If you are looking to invest in King River Copper Limited’s (ASX:KRC), or currently own the stock, then you need to understand its beta in order to understand how it can affect the risk of your portfolio. There are two types of risks that affect the market value of a listed company such as KRC. The first risk to consider is company-specific, which can be diversified away when you invest in other companies in the same industry as KRC, because it is rare that an entire industry collapses at once. The second risk is market-wide, which arises from investing in the stock market. This risk reflects changes in economic and political factors that affects all stocks.
Not all stocks are expose to the same level of market risk. The most widely used metric to quantify a stock's market risk is beta, and the market as a whole represents a beta of one. Any stock with a beta of greater than one is considered more volatile than the market, and those with a beta less than one is generally less volatile.

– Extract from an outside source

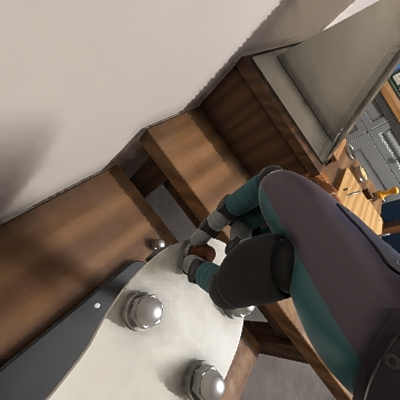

View our latest analysis for King River Copper
What does KRC's beta value mean?
With a beta of 3.44, King River Copper is a stock that tends to experience more gains than the market during a growth phase and also a bigger reduction in value compared to the market during a broad downturn. According to this value of beta, KRC will help diversify your portfolio, if it currently comprises of low-beta stocks. This will be beneficial for portfolio returns, in particular, when current market sentiment is positive.
Could KRC's size and industry cause it to be more volatile?
KRC, with its market capitalisation of AUD $6.07M, is a small-cap stock, which generally have higher beta than similar companies of larger size. In addition to size, KRC also operates in the metals and mining industry, which has commonly demonstrated strong reactions to market-wide shocks. As a result, we should expect higher beta for small-cap stocks in a cyclical industry compared to larger stocks in a defensive industry. This is consistent with KRC’s individual beta value we discussed above. Fundamental factors can also drive the cyclicality of the stock, which we will take a look at next.
Is KRC's cost structure indicative of a high beta?
During times of economic downturn, low demand may cause companies to readjust production of their goods and services. It is more difficult for companies to lower their cost, if the majority of these costs are generated by fixed assets. Therefore, this is a type of risk which is associated with higher beta. I examine KRC’s ratio of fixed assets to total assets to see whether the company is highly exposed to the risk of this type of constraint. KRC's fixed assets to total assets ratio of higher than 30% shows that the company uses up a big chunk of its capital on assets that are hard to scale up or down in short notice. As a result, this aspect of KRC indicates a higher beta than a similar size company with a lower portion of fixed assets on their balance sheet. This is consistent with is current beta value which also indicates high volatility.